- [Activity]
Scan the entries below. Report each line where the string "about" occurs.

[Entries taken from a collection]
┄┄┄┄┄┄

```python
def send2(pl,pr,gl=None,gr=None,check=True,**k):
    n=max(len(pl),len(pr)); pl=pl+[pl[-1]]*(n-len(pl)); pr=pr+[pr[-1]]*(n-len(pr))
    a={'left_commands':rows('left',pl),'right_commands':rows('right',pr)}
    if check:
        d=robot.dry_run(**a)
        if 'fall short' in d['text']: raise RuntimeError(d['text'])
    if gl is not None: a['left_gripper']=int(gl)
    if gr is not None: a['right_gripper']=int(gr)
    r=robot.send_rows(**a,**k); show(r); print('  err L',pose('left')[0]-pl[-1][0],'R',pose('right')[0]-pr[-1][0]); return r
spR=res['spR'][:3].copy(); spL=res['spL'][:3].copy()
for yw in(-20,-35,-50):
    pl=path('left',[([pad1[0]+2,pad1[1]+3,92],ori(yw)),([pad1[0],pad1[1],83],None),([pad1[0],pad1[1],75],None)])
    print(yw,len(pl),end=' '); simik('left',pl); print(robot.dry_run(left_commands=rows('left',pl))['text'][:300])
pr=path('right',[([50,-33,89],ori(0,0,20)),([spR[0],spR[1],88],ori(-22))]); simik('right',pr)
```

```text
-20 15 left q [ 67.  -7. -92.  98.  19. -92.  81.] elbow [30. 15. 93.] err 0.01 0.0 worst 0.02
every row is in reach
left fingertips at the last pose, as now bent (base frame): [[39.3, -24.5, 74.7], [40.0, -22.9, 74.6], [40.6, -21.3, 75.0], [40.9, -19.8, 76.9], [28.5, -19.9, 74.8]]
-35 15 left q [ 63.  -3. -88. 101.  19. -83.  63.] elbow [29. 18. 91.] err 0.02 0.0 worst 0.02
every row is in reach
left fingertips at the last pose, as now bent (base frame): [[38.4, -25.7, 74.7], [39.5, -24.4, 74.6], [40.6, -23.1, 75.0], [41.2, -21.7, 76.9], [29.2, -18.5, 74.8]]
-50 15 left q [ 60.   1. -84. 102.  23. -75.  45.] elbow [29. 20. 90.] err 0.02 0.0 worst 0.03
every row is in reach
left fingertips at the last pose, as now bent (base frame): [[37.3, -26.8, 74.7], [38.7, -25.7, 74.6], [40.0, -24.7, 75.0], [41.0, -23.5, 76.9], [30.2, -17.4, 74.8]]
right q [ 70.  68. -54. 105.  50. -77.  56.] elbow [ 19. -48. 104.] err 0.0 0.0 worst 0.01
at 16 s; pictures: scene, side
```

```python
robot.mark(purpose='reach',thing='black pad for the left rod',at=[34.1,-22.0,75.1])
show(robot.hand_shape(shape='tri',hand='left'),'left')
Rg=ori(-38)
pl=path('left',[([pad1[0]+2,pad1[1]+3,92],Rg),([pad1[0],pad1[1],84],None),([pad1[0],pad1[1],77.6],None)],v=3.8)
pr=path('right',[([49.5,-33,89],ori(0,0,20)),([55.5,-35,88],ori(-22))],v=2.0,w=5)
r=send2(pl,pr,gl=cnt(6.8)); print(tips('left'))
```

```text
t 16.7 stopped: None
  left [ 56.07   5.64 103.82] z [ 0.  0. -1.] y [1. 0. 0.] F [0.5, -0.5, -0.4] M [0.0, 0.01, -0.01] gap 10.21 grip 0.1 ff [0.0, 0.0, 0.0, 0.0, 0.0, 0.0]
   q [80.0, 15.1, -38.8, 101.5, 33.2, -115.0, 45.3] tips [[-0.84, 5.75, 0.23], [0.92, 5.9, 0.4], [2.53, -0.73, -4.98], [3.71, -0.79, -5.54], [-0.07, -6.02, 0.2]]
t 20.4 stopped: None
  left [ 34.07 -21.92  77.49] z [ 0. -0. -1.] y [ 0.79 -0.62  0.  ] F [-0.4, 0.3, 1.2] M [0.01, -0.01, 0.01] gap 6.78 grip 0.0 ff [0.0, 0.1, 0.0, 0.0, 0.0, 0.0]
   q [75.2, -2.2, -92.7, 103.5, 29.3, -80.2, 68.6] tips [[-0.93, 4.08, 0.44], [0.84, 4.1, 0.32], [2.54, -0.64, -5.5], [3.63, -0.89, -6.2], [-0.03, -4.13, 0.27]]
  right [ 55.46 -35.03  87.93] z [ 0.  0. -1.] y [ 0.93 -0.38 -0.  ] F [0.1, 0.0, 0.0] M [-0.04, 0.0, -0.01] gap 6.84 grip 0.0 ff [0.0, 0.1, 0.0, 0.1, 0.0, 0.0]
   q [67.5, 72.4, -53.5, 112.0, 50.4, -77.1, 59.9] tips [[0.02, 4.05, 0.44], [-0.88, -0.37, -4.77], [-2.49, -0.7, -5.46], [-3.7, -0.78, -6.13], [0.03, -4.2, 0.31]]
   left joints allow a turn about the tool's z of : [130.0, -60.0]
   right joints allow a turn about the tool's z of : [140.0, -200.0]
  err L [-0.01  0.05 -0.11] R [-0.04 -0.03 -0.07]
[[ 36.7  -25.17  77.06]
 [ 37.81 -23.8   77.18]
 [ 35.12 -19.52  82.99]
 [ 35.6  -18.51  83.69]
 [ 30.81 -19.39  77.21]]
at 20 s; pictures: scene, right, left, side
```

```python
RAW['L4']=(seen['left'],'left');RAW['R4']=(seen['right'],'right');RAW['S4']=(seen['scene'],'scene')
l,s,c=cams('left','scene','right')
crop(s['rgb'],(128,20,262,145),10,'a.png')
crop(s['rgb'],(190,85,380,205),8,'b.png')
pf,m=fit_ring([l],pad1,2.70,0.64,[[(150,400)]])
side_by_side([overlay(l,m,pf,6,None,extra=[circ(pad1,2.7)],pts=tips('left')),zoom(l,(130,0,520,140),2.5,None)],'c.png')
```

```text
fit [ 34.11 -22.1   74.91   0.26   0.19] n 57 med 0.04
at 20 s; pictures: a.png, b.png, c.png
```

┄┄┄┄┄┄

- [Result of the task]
   left joints allow a turn about the tool's z of : [130.0, -60.0]
   right joints allow a turn about the tool's z of : [140.0, -200.0]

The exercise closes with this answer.